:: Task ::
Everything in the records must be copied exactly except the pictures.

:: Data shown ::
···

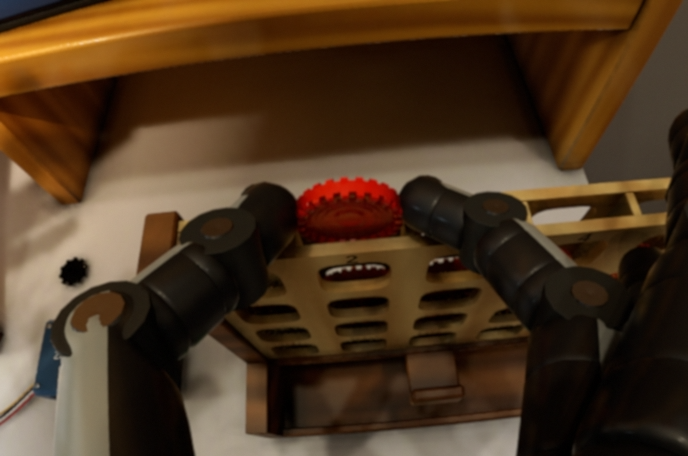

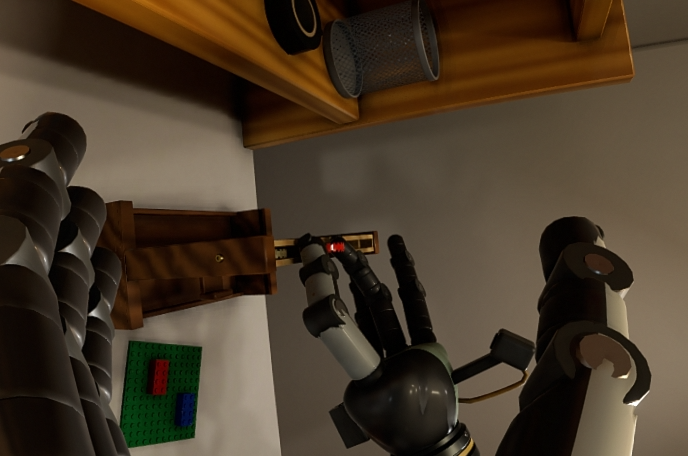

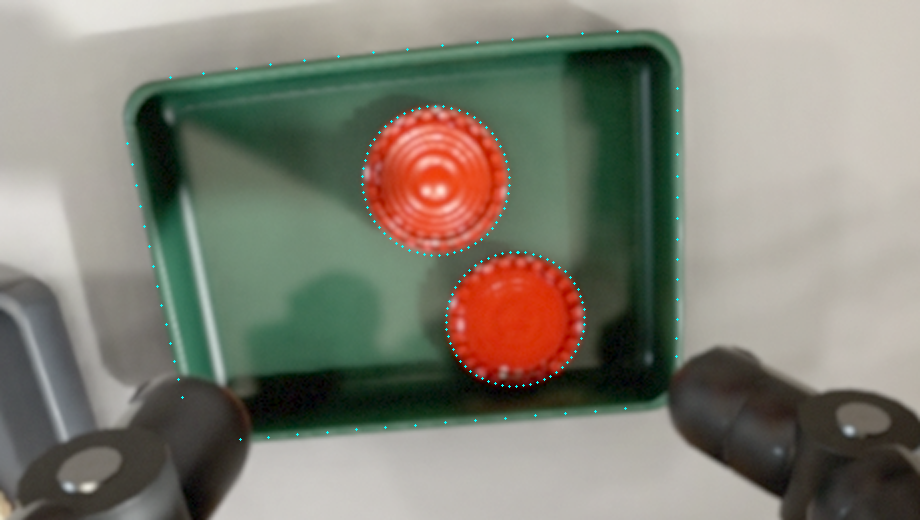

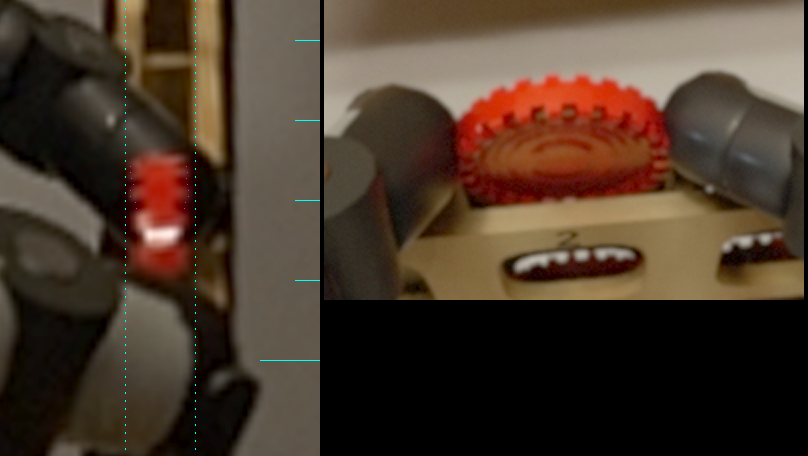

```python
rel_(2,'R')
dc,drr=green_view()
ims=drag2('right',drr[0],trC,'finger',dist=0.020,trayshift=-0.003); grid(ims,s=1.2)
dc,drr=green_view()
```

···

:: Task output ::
```python
rel_(2,'R')
dc,drr=green_view()
ims=drag2('right',drr[0],trC,'finger',dist=0.020,trayshift=-0.003); grid(ims,s=1.2)
dc,drr=green_view()
```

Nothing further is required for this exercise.